Фигль-полицейский пожал крохотными, но широкими плечами.
- Они пришлындрили с лопатами к кургану Фи-глей, госпожа. Я - слуга закона, госпожа. Я в жизни не зырил кургана, покуды не познакомился с этими достойными господарями, и всё-таки у меня кровь вскипает, госпожа, вскипает, и бурлит, и бульбулькает. Тяжко тудумкает сердце моё, учащается пульс мой, ходит ходуном моё грызло, точно драконья дыхалка, при одной только мысли о том, как лопата из светлой стали впивается в глину Фиглевого холма, и крушит, и кромсает, и режет. Я бы убил того, кто это сделал, госпожа.

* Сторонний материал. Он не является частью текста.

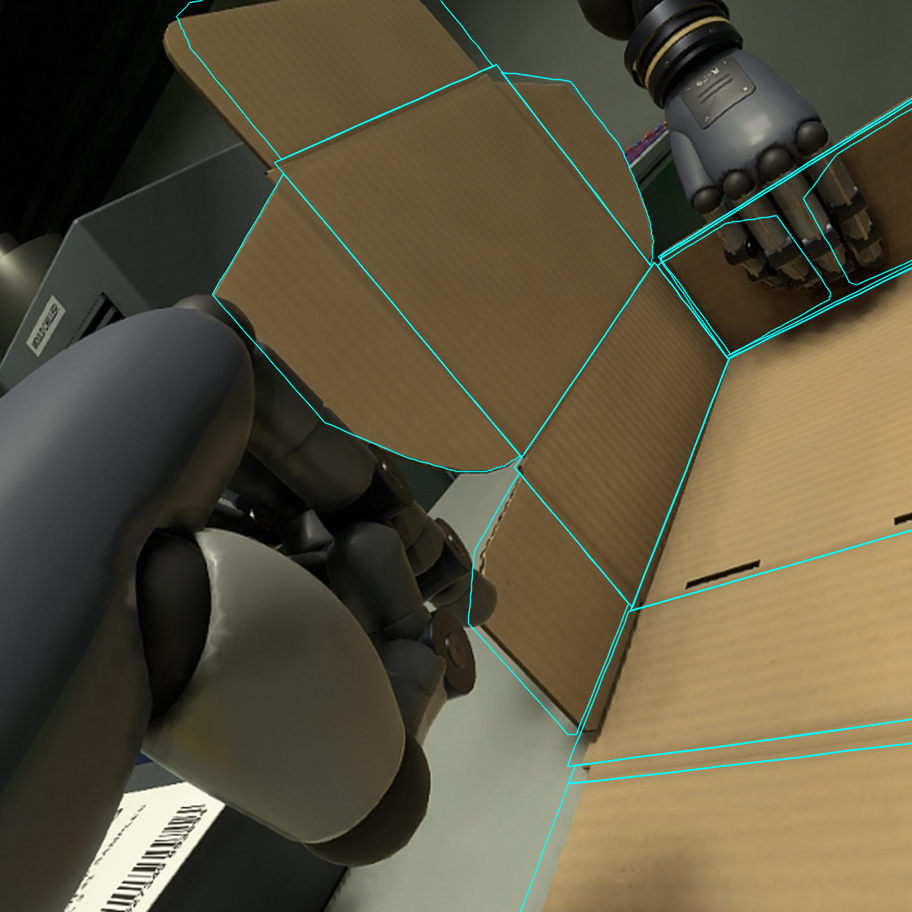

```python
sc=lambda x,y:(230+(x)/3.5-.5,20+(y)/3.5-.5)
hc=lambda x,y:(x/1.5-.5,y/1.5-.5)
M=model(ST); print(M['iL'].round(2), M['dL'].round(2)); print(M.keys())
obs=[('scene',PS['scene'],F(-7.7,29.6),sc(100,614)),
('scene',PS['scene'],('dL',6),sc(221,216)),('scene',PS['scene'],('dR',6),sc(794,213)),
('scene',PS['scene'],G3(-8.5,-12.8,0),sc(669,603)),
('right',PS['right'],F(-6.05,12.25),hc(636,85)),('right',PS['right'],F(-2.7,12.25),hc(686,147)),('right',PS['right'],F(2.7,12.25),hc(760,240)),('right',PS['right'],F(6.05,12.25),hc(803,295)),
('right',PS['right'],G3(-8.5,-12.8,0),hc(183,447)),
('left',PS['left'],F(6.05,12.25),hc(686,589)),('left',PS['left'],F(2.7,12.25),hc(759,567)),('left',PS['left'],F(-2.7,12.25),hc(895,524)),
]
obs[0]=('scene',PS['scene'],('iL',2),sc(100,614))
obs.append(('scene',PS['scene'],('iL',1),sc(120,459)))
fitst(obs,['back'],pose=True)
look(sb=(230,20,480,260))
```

Я бы убил его до смерти и гнался за ним через всю его следующую жизню, чтобы убить ещё раз, и снова, и вдругорядь, и ещё один рядь, ибо всем грехам грех - истребить целый народ, и только одной лишь смертью его не искупишь. Однако ж, как я есть вышепоозначенный слуга закона, я оченно надёжусь, что нынешнее недоразуменье поразрешится без прибегания к повальной резне и кровопроливанию, и не возникнет нужды в криках, стенаниях и рыданиях, и не придётся человеков по кускам пригвоздявывать к деревам, как того вовеки не зырили, дыкс? - И Чокнутый Крошка Артур, держа обычную полицейскую бляху на манер щита, воззрился на Тиффани потрясённо и вместе с тем вызывающе.
Но Тиффани была ведьмой.
- Я скажу тебе кое-что, Чокнутый Крошка Артур, - промолвила она, - а ты должен меня понять. Ты вернулся домой, Чокнутый Крошка Артур.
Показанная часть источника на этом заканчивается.